Pristine CVD graphene shows narrow G and 2D Raman bands near 1585 and 2689 cm-1 and a very weak D band. After covalent grafting, the D band at ~1340 cm-1 grows sharply, a defect-induced D' band appears near 1618 cm-1, and the G band slightly blueshifts as sp2 carbons convert to sp3. A D/G intensity ratio above 1.2 is commonly accepted as proof of covalent attachment; in this work the ratio reached 3.
Why use CVD graphene on SiO2 as a substrate for diazonium chemistry?
CVD monolayer graphene on a SiO2 wafer provides a flat, optically clean, and Raman-friendly platform whose vibrational fingerprint is well characterized before reaction. The SiO2 underlayer is electrically insulating and chemically inert under diazonium conditions, so spectral changes can be attributed unambiguously to chemistry occurring on the graphene. This makes it the substrate of choice for benchmarking new covalent functionalization protocols on 2D carbon.
What is aryl diazonium nitroxide (ADIN) grafting used for on carbon surfaces?

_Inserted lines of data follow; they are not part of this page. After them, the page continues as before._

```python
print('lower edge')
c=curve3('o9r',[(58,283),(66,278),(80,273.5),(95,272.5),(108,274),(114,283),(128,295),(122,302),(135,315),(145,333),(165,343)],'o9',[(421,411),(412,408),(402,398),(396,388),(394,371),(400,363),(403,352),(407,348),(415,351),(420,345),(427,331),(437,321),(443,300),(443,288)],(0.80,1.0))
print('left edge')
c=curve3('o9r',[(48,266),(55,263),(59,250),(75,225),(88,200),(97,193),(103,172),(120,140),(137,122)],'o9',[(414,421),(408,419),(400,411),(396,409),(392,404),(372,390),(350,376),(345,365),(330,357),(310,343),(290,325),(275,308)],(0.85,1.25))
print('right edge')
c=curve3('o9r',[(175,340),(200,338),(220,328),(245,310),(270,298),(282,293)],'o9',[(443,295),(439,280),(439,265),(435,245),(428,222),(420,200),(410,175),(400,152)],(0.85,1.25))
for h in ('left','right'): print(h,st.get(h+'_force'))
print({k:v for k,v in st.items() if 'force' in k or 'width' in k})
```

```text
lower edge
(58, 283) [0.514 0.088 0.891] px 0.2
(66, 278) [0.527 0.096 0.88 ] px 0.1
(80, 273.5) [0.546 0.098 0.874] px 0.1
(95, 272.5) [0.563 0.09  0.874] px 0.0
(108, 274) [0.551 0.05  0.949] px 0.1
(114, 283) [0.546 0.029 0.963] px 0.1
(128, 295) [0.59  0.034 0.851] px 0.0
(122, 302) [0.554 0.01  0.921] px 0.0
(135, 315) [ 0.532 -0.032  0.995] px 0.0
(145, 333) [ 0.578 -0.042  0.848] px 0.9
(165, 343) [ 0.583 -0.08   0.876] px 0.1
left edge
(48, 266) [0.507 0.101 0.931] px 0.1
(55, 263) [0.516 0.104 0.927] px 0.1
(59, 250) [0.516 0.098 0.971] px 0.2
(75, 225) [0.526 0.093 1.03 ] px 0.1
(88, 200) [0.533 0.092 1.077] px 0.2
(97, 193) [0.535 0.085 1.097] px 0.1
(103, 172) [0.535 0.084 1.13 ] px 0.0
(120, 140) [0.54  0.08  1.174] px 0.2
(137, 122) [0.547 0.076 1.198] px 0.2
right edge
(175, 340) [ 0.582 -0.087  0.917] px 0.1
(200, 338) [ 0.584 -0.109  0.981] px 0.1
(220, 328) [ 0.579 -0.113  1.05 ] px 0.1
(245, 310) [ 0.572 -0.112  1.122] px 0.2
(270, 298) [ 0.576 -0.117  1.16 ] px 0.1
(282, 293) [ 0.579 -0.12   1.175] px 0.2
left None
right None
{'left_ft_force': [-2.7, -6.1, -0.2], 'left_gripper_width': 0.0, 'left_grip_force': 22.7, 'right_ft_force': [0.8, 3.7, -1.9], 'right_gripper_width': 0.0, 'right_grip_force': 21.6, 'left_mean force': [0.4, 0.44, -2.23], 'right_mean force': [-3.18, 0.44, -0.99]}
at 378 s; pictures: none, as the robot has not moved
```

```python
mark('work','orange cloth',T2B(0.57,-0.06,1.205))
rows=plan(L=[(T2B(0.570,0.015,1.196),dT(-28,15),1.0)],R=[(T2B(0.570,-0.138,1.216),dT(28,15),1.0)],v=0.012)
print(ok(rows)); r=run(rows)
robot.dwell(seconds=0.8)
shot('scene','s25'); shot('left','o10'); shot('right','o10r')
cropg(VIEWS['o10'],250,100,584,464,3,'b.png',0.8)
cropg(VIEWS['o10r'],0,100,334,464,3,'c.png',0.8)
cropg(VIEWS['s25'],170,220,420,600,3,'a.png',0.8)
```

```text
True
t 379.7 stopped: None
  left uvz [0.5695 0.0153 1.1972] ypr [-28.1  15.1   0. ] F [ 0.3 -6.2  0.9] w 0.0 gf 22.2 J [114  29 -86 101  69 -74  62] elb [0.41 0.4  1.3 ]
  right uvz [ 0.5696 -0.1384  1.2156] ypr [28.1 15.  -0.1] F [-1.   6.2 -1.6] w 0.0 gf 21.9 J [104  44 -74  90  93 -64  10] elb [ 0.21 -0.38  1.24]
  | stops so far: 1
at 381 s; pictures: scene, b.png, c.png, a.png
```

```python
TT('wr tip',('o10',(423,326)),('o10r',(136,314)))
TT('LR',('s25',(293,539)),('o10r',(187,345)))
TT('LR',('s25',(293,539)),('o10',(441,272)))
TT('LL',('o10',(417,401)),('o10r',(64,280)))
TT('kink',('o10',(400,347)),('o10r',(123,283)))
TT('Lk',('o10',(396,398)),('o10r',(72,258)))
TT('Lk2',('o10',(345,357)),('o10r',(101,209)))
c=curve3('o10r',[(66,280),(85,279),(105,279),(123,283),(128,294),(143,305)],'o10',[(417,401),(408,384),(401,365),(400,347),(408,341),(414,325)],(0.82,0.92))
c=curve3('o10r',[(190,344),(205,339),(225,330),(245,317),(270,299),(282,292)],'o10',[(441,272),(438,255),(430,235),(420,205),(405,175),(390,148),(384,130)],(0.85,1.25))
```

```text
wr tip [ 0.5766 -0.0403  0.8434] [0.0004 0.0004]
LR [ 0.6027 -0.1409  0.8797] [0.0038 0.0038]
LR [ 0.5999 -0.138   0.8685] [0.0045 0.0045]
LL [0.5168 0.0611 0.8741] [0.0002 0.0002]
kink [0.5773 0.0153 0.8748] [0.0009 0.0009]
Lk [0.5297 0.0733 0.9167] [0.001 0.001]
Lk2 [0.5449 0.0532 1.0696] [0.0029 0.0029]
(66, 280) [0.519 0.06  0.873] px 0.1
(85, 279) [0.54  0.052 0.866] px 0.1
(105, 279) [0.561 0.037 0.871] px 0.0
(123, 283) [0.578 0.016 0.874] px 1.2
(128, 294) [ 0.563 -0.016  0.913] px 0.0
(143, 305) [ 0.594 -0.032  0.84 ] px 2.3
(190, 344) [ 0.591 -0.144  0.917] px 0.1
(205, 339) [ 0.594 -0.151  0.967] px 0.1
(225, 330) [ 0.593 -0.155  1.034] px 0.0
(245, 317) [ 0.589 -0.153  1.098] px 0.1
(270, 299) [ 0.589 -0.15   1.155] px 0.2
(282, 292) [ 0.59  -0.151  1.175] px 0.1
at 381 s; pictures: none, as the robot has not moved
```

ADIN compounds attach a persistent nitroxide radical to sp2 carbon through a covalent C–C bond formed during diazonium reduction. The resulting radical-decorated surface is redox-active and can serve as an electrode for organic radical batteries, a spin label for EPR sensing, an antioxidant coating, or a tethered initiator for nitroxide-mediated radical polymerization. The same chemistry works on glassy carbon, carbon fibre, carbon nanotubes, and monolayer graphene.